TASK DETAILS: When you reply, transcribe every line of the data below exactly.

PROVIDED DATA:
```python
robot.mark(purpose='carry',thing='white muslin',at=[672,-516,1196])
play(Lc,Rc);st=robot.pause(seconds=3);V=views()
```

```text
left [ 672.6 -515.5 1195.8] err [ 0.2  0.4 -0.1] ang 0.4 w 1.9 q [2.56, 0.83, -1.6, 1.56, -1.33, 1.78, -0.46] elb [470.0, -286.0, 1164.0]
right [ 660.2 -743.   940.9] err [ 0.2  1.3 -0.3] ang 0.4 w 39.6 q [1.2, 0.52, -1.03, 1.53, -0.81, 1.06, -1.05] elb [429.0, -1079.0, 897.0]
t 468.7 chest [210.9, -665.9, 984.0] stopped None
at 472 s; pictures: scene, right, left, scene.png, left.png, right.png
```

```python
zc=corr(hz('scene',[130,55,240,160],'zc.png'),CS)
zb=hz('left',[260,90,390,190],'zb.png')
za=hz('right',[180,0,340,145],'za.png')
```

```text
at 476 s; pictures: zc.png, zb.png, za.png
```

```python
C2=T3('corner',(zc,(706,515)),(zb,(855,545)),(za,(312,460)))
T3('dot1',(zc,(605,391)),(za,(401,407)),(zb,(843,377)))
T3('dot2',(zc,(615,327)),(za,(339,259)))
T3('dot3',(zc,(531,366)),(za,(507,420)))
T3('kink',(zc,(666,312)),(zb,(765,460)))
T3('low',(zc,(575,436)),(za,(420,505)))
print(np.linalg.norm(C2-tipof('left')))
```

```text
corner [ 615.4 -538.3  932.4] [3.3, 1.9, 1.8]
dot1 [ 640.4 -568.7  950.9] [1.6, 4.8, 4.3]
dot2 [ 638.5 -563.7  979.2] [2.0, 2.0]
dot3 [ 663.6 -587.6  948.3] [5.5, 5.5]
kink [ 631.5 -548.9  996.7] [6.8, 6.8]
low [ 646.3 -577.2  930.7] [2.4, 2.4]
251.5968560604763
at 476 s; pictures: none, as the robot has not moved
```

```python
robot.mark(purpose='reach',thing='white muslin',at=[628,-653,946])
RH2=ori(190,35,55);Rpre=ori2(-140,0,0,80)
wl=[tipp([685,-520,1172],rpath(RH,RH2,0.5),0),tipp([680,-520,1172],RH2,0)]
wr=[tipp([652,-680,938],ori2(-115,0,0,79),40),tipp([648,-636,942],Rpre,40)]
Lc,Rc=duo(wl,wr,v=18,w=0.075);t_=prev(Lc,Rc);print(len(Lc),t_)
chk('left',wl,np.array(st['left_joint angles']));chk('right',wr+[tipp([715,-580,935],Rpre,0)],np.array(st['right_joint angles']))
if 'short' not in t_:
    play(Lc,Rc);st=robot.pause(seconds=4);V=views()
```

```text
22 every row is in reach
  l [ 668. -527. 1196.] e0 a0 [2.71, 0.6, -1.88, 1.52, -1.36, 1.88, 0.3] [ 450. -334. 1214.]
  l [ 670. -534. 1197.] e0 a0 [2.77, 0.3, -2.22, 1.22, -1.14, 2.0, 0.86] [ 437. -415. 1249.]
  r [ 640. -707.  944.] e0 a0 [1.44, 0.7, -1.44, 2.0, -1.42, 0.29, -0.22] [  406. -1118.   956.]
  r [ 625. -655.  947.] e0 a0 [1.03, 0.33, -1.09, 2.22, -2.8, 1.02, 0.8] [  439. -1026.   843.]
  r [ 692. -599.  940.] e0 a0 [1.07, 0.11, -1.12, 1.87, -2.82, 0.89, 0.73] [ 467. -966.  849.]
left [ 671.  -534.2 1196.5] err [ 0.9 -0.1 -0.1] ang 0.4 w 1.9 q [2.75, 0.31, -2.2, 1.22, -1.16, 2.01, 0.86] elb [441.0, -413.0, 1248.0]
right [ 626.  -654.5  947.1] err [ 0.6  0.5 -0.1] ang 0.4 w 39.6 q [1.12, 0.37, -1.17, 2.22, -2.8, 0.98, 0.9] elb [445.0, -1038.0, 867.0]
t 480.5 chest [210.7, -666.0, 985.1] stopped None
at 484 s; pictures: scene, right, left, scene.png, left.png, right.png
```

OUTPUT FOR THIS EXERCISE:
```python
robot.mark(purpose='carry',thing='white muslin',at=[672,-516,1196])
play(Lc,Rc);st=robot.pause(seconds=3);V=views()
```

```text
left [ 672.6 -515.5 1195.8] err [ 0.2  0.4 -0.1] ang 0.4 w 1.9 q [2.56, 0.83, -1.6, 1.56, -1.33, 1.78, -0.46] elb [470.0, -286.0, 1164.0]
right [ 660.2 -743.   940.9] err [ 0.2  1.3 -0.3] ang 0.4 w 39.6 q [1.2, 0.52, -1.03, 1.53, -0.81, 1.06, -1.05] elb [429.0, -1079.0, 897.0]
t 468.7 chest [210.9, -665.9, 984.0] stopped None
at 472 s; pictures: scene, right, left, scene.png, left.png, right.png
```

```python
zc=corr(hz('scene',[130,55,240,160],'zc.png'),CS)
zb=hz('left',[260,90,390,190],'zb.png')
za=hz('right',[180,0,340,145],'za.png')
```

```text
at 476 s; pictures: zc.png, zb.png, za.png
```

```python
C2=T3('corner',(zc,(706,515)),(zb,(855,545)),(za,(312,460)))
T3('dot1',(zc,(605,391)),(za,(401,407)),(zb,(843,377)))
T3('dot2',(zc,(615,327)),(za,(339,259)))
T3('dot3',(zc,(531,366)),(za,(507,420)))
T3('kink',(zc,(666,312)),(zb,(765,460)))
T3('low',(zc,(575,436)),(za,(420,505)))
print(np.linalg.norm(C2-tipof('left')))
```

```text
corner [ 615.4 -538.3  932.4] [3.3, 1.9, 1.8]
dot1 [ 640.4 -568.7  950.9] [1.6, 4.8, 4.3]
dot2 [ 638.5 -563.7  979.2] [2.0, 2.0]
dot3 [ 663.6 -587.6  948.3] [5.5, 5.5]
kink [ 631.5 -548.9  996.7] [6.8, 6.8]
low [ 646.3 -577.2  930.7] [2.4, 2.4]
251.5968560604763
at 476 s; pictures: none, as the robot has not moved
```

```python
robot.mark(purpose='reach',thing='white muslin',at=[628,-653,946])
RH2=ori(190,35,55);Rpre=ori2(-140,0,0,80)
wl=[tipp([685,-520,1172],rpath(RH,RH2,0.5),0),tipp([680,-520,1172],RH2,0)]
wr=[tipp([652,-680,938],ori2(-115,0,0,79),40),tipp([648,-636,942],Rpre,40)]
Lc,Rc=duo(wl,wr,v=18,w=0.075);t_=prev(Lc,Rc);print(len(Lc),t_)
chk('left',wl,np.array(st['left_joint angles']));chk('right',wr+[tipp([715,-580,935],Rpre,0)],np.array(st['right_joint angles']))
if 'short' not in t_:
    play(Lc,Rc);st=robot.pause(seconds=4);V=views()
```

```text
22 every row is in reach
  l [ 668. -527. 1196.] e0 a0 [2.71, 0.6, -1.88, 1.52, -1.36, 1.88, 0.3] [ 450. -334. 1214.]
  l [ 670. -534. 1197.] e0 a0 [2.77, 0.3, -2.22, 1.22, -1.14, 2.0, 0.86] [ 437. -415. 1249.]
  r [ 640. -707.  944.] e0 a0 [1.44, 0.7, -1.44, 2.0, -1.42, 0.29, -0.22] [  406. -1118.   956.]
  r [ 625. -655.  947.] e0 a0 [1.03, 0.33, -1.09, 2.22, -2.8, 1.02, 0.8] [  439. -1026.   843.]
  r [ 692. -599.  940.] e0 a0 [1.07, 0.11, -1.12, 1.87, -2.82, 0.89, 0.73] [ 467. -966.  849.]
left [ 671.  -534.2 1196.5] err [ 0.9 -0.1 -0.1] ang 0.4 w 1.9 q [2.75, 0.31, -2.2, 1.22, -1.16, 2.01, 0.86] elb [441.0, -413.0, 1248.0]
right [ 626.  -654.5  947.1] err [ 0.6  0.5 -0.1] ang 0.4 w 39.6 q [1.12, 0.37, -1.17, 2.22, -2.8, 0.98, 0.9] elb [445.0, -1038.0, 867.0]
t 480.5 chest [210.7, -666.0, 985.1] stopped None
at 484 s; pictures: scene, right, left, scene.png, left.png, right.png
```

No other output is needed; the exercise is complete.